Huys de Dohm


The Garden

Due to personal reasons the garden is closed as of 2010. A limited number of group visits by appointment only. 

The gardens at Huys de Dohm, which were laid out by Ineke Greve, clearly reveal the influence of English garden designers such as Gertrude Jekyll (1843 - 1932) and Vita Sackville-West (1892 – 1962). Pruned hedges, espalier trees and lawns form the architectonic structure of the 14 different themed gardens, which were created by degrees between 1980 and 2004. The gardens consist of various “rooms” the designs of which incorporate topiary and single-coloured borders as well as decorative rural elements such as a flower meadow and a vegetable garden. The inner courtyard was the first part to be created. It features yew sculptures and a square of lime trees between the house, stables and coach house.

Huys de Dohm

As in the case of Vita Sackville-West’s garden, Huys de Dohm has a white garden which radiates a special atmosphere in the evening by moonlight. The white garden, which dates back to the time when the garden was first created, was redesigned in October 2003. Its colour scheme was, however, retained. The cottage garden has a double border in “purple and pink” and was adapted in 2004. Today, it is called the “long border”. Its redesign “in classical style” suits the small castle, which dates from 1647. In addition, there is a silent garden, a rose garden and a spring avenue planted with bulbs.

Huys de Dohm

The gardens were extended after 1985 to include a blue-yellow pond garden, a seed and picking garden, a wildflower meadow with an undulating hedge, a woodland garden with a stream leading to a frog pond and attractive groundcovers, a working garden with a greenhouse and a garden planted with groundcovers and peony bushes. Despite the numerous fragments, each garden area forms a harmonious composition in which the combinations of flowering and foliage plants in the monochrome borders and the ‘flame garden’ reveal a high level of creativity. The wildflower meadow with its often tiny botanical species, the laborious care of which is frequently underestimated by non-specialists, also testifies to a solid knowledge of gardening and to refined taste. The undulating beech hedge retains the view of the bell tower while screening the meadow, thus ensuring that it does not disturb the harmony of the rest of the composition when flowering is over.
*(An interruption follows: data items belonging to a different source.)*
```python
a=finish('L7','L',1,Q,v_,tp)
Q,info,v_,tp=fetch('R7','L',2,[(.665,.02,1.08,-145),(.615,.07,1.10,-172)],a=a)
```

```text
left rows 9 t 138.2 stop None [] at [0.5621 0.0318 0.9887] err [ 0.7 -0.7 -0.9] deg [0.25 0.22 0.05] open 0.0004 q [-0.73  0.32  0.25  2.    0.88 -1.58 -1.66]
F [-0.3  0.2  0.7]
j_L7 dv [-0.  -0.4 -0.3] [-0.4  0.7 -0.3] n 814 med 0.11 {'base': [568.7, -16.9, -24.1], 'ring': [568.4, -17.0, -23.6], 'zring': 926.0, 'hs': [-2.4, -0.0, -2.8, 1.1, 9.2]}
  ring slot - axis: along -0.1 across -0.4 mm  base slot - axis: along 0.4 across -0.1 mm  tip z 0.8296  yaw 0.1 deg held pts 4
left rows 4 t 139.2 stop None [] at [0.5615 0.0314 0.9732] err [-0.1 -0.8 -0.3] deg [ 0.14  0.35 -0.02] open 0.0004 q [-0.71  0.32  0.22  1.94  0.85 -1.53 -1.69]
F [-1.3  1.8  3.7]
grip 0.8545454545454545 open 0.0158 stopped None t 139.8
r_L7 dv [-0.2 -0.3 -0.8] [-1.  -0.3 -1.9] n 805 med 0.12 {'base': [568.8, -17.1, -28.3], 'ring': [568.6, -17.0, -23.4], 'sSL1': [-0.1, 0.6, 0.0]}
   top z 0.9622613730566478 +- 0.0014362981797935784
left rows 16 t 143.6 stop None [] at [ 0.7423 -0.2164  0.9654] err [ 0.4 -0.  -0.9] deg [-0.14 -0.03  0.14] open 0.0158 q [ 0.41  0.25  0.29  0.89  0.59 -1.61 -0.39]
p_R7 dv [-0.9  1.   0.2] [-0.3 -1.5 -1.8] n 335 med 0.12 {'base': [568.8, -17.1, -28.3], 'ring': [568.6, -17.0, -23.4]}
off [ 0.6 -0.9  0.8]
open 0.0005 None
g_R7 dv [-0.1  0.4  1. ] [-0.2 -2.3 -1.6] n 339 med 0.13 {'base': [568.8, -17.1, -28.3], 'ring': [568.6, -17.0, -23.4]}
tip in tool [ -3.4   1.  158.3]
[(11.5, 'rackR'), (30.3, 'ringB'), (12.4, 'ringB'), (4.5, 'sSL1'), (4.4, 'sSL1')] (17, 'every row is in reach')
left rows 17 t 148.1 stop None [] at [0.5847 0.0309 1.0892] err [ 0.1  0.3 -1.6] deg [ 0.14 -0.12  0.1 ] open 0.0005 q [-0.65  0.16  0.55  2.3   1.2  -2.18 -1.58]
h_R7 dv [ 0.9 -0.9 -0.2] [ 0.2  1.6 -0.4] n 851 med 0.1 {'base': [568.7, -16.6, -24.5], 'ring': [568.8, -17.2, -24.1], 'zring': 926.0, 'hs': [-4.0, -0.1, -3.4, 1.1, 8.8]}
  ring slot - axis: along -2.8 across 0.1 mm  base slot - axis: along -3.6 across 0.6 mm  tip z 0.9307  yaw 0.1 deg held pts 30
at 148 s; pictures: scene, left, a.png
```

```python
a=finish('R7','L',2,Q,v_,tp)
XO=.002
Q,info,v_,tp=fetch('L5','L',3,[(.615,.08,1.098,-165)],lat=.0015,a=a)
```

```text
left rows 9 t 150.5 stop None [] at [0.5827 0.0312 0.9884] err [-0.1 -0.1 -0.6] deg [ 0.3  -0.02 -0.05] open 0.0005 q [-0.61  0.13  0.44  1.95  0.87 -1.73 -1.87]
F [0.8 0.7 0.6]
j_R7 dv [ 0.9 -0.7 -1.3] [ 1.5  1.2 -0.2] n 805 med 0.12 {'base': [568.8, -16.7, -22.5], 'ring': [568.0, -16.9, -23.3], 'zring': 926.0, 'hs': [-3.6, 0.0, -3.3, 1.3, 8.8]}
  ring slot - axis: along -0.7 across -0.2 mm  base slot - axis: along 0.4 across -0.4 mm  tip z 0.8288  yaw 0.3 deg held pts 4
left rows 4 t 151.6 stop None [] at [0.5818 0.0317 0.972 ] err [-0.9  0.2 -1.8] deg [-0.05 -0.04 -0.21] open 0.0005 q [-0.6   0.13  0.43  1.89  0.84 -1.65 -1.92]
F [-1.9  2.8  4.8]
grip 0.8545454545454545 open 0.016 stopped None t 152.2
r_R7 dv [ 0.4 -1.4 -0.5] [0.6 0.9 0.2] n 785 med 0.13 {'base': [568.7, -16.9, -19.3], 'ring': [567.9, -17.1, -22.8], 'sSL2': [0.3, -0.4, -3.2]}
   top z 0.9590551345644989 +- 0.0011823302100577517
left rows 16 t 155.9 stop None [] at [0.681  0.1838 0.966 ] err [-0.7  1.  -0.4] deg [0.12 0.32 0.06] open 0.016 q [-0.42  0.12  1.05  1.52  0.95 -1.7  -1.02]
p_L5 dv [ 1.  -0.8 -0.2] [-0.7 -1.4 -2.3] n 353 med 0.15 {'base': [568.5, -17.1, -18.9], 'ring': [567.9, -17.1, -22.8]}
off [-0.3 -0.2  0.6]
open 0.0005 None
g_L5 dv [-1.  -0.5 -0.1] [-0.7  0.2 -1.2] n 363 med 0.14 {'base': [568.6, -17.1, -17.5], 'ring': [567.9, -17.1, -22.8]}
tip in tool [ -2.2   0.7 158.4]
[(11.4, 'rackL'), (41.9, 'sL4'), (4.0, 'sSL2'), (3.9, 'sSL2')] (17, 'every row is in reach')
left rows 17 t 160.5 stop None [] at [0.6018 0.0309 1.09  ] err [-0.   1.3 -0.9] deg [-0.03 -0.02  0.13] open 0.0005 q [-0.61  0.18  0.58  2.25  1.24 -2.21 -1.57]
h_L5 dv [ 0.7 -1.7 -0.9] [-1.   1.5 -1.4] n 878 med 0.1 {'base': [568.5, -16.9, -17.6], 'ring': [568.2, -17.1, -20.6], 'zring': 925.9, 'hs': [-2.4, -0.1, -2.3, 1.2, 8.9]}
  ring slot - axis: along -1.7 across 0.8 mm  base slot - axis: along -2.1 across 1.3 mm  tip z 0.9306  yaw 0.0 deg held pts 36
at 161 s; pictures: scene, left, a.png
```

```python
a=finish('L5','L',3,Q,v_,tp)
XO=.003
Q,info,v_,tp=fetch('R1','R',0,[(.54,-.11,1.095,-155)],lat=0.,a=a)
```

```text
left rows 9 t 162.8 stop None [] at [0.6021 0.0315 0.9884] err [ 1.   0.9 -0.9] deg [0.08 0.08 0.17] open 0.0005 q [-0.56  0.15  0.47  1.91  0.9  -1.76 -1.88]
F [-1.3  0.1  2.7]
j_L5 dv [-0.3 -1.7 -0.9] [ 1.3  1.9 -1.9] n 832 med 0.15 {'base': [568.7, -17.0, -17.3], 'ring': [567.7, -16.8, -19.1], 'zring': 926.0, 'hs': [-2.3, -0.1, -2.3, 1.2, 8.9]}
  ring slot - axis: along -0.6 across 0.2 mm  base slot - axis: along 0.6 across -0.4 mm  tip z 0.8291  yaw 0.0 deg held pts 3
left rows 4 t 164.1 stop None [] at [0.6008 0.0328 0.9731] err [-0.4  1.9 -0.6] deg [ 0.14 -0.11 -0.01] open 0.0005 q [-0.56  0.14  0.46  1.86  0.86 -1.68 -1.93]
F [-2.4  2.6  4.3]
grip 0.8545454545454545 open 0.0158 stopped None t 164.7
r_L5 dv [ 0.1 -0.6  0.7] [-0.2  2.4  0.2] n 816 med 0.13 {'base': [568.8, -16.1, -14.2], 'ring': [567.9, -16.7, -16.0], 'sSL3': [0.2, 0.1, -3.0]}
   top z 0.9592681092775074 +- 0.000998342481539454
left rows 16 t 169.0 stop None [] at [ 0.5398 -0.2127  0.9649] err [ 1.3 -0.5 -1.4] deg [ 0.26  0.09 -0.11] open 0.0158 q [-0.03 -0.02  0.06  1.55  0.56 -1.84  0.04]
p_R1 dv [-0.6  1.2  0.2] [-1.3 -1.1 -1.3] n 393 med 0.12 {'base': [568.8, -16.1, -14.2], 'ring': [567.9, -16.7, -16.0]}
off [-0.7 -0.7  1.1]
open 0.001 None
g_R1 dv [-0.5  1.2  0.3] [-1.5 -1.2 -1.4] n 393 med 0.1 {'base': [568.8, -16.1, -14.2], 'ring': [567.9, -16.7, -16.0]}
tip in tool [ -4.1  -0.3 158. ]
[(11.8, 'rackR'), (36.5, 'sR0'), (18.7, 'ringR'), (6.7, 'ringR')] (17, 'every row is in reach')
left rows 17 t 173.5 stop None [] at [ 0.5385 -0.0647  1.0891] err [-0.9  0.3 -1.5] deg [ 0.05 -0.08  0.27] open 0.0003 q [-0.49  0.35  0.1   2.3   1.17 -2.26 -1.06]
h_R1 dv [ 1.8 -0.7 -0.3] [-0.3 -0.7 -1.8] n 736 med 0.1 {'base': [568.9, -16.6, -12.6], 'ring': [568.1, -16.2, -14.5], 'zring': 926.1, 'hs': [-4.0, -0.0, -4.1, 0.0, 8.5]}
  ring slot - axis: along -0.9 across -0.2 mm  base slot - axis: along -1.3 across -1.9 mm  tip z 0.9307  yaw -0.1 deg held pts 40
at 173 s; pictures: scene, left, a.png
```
The Huys de Dohm gardens are classic examples of the ‘new gardening’ which has been practised in the Netherlands since the 1980s. Frequently those involved are self-taught women or couples who began gardening in their own villa gardens or on the former estates of disused historical farms.

Huys de Dohm

Over the years they have developed a high degree of artistic expressiveness and have become role models for other garden owners. ‘New gardening’ originates in the English cottage style of the early twentieth century. A change in thinking took place in the Netherlands after the seventies, during which purpose-oriented, easy-to-keep gardens or ecological gardens where nature was given as much free rein as possible had been promoted. Now the active design of nature was no longer taboo and gardens which required intensive work were no longer frowned upon. After the restoration and renovation of the buildings had taken place, the outside areas became the focus of attention.

Huys de Dohm

At the beginning of the 1980s, the range of plants on offer for interested gardeners was much less extensive than is the case today. Unusual herbaceous plants and scented roses could often only be obtained in England. Many pioneers of ‘new gardening’ found inspiration there. In line with the example of English gardens, private gardens in the Netherlands also began to be opened more and more frequently to the public.

It is striking how the cottage style has been developed in a particular way in the Netherlands. In England, this is often denoted as ‘Dutch gardening’.